Both also encourage a greater reliance on insurance – for example, electing flood insurance as annual premium payments can help to smooth extreme weather costs over time.
“Longer term, expectations of what extreme weather will come can help us make larger adaptation decisions such as large-scale infrastructure projects to mitigate flood damages,” Bakkensen said. “With good information about future risks on the horizon, we can better estimate the benefits and thereby assess if projects make sense relative to the costs.”
The MAP Dashboard was developed for that purpose.
The resource, which was established through a partnership between the UA, the Southern Arizona Leadership Council, and the Community Foundation for Southern Arizona, has published several other white papers and others planned focusing on issues in the region. The site, then, is meant to eventually offer measurements of progress on social and economic issues, such as poverty, food security, air quality, educational attainment, economic benchmarks and the condition of the labor force.
In Bakkensen and Johnson’s report on extreme weather, the two noted ways weather events can be disruptive, particularly to economic activities.
Flash flooding creates hazards for day-to-day transportation and results in roads being closed for hours or days.
Dust storms can create traffic collisions and fatalities.
High heat can impact outdoor work and worker productivity and can reduce outdoor social activities.
Hail has the potential to destroy property and crops.
“Extreme weather poses an interesting policy problem for local and state governments. While we can anticipate certain events, we may not be able to predict the magnitude when creating a broad policy,” Johnson said.
Yet, Tucson’s weather also provides “opportunities for economic activity, including a vibrant winter tourism economy and growing solar industry across Southern Arizona,” she and Bakkensen noted in the report. Both explained that, in 2015 alone, about 6.5 million overnight visitors spent $3.4 billion in the Tucson region.

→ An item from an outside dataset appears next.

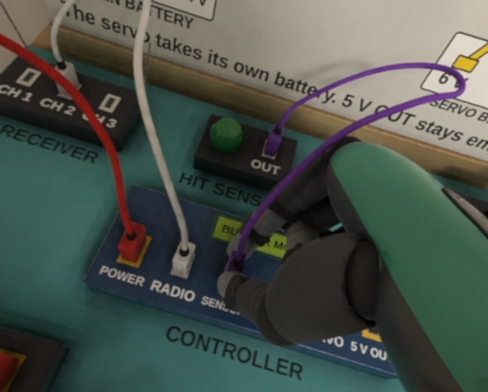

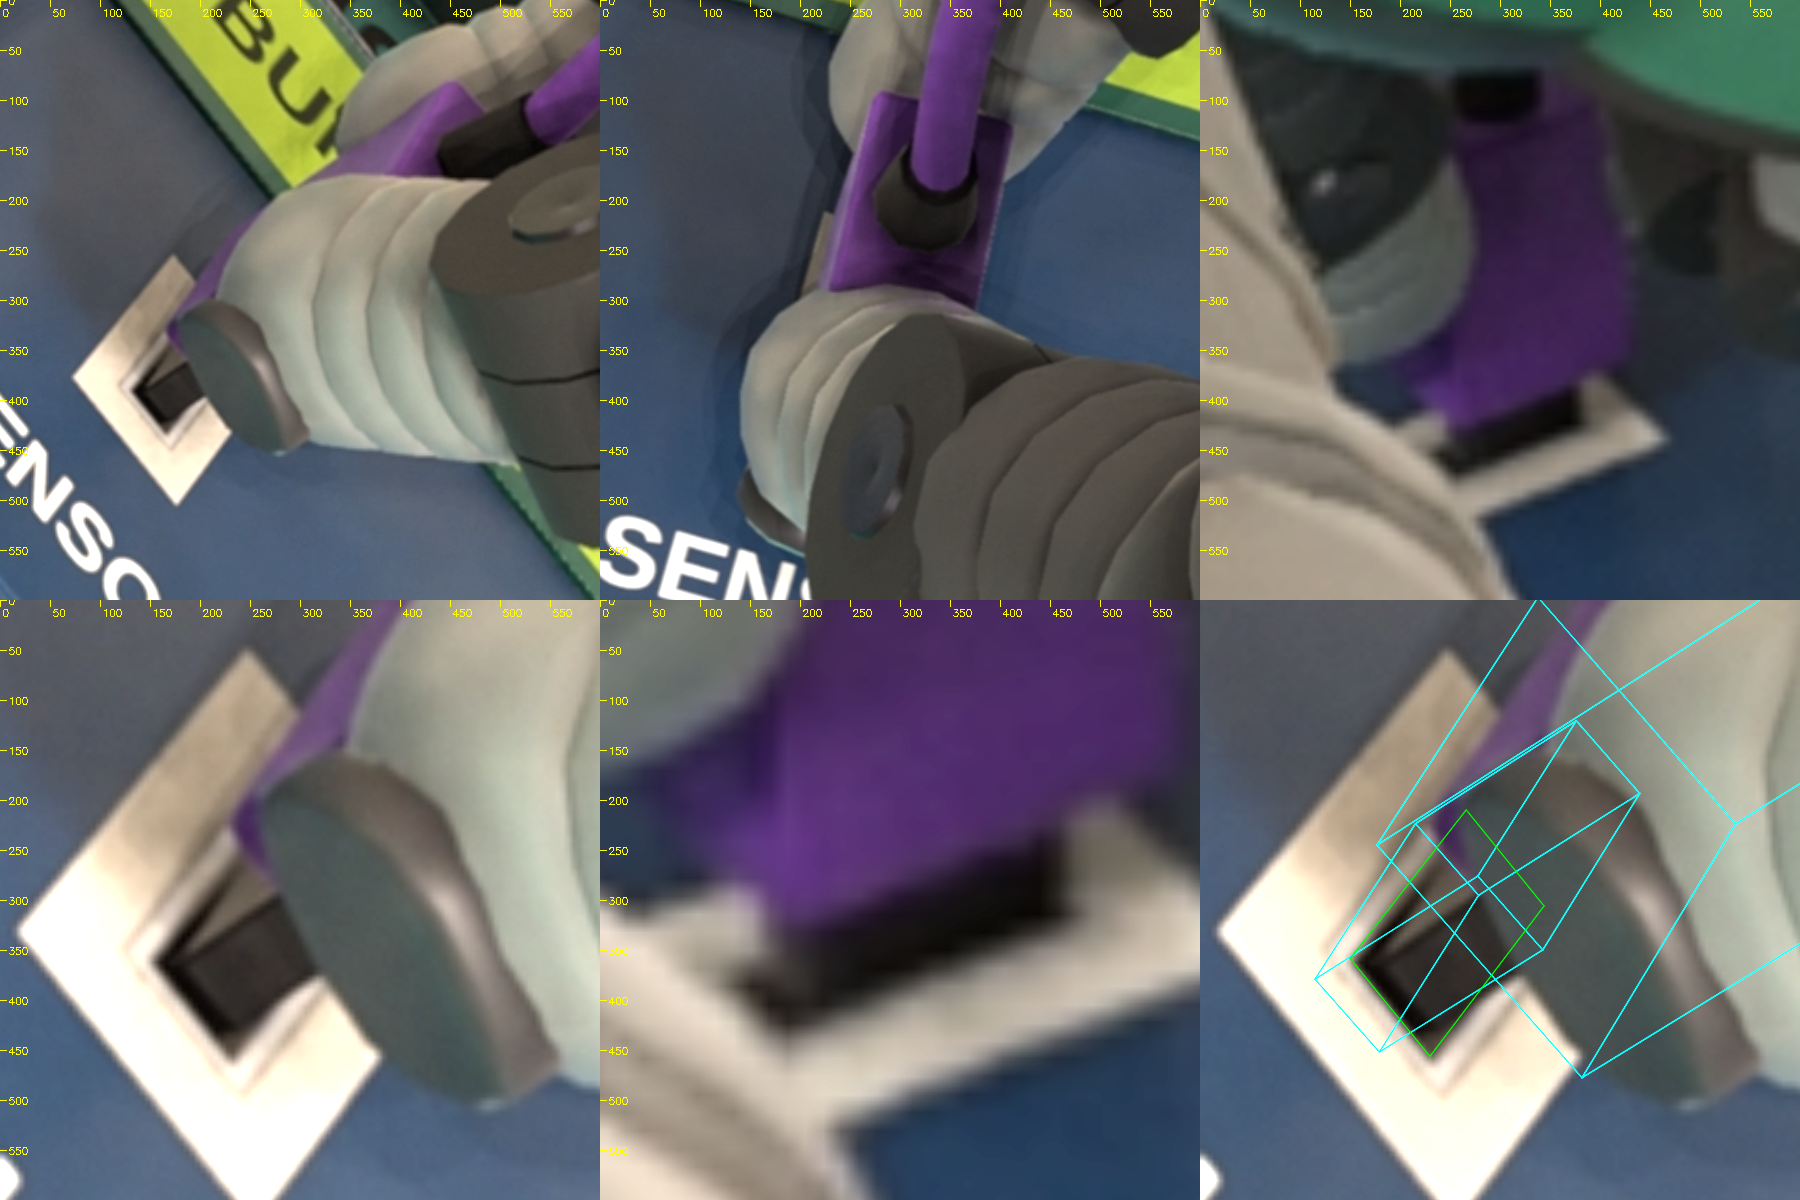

Johnson said she is hopeful that the white paper will contributed to how people exchange information, what policies are enacted and how planners construct the built environment.
“Information from white papers like this can illustrate the importance of information and preparedness for policy makers,” Johnson said. “I hope that this white paper reaffirms the importance of information. Professionals and the public will be better off if they understand the risks of extreme weather and can take proper precautions before the storm hits.”